The English High Court granted both the orders. The court noted that payment into court alone was not sufficient protection for Fortenova; it also had to obtain licenses from the relevant authorities administering sanctions in the US, EU and UK. Fortenova obtained the relevant licenses, and the court applied well-established principles of equity in favour of redemption of security, and found that payment into court to redeem the notes was a “perfectly proper and sensible route”. The possibility of Shushary being unable to receive funds for a potentially long period of time was not a reason to refuse redemption. Rather, that weighed in favour of redemption, so as to not have Fortenova and its restructuring exercise being held in limbo. The court also found that Fortenova was not liable to pay default interest. The relevant clause in the subscription agreement for the notes provided for default interest if an obligor “failed” to pay by a due date. The court found that the clause was not engaged since this was not a case of Fortenova failing to pay, but a case where it was not permitted to pay.

Loan repayments by sanctioned entities

The final case we consider in this update concerns loan repayments by sanctioned entities. In Banco San Juan Internacional Inc v Petroleos De Venezuela SA [2020] EWHC 2937 (Comm), PDVSA (Venezuelan state-owned oil and gas company) resisted payments under two credit agreements with Banco San Juan Internacional. The credit agreements were governed by English law. Among other things, PDVSA argued that the sanctions clause in the credit agreements suspended repayments; and that the payments into the stipulated bank accounts in the US were illegal. The court rejected both these arguments and granted summary judgment in favour of the bank.

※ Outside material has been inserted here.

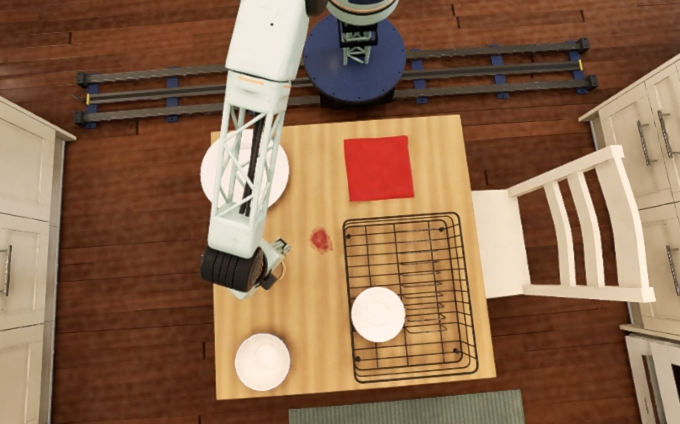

The sanctions clause in the credit agreements provided that PDVSA will not repay the loans with the proceeds of business activities that were or became subject to US sanctions. PDVSA argued that this covered all its funds. The issue before the court was whether the sanctions clause operated as a condition precedent (such that if it was triggered, it would suspend payment obligations) or whether it was a negative covenant for the bank’s benefit, but did not affect PDVSA’s payment obligations. The court found that it was a negative covenant, since (among other things) the clause did not mention non-payment or suspension in the case of sanctions; and it appeared in a different section of the credit agreements from payment obligations. As to PDSVA’s argument about being unable to pay into the stipulated bank account in the US, the court found that PDVSA could have applied for a license to make the necessary payment. The burden for obtaining the license rested to PDVSA and it had failed to discharge the obligation to apply or show that if it had applied, the application would have failed.

Conclusion

Just because sanctions may appear to relate to some aspect of performance under a contract will not justify non-performance. In each case, the application of the relevant sanctions needs to be carefully considered. Even if sanctions apply, performance may not be excused if it entails no illegality in the place of performance, or where an alternative legal mode of performance is available.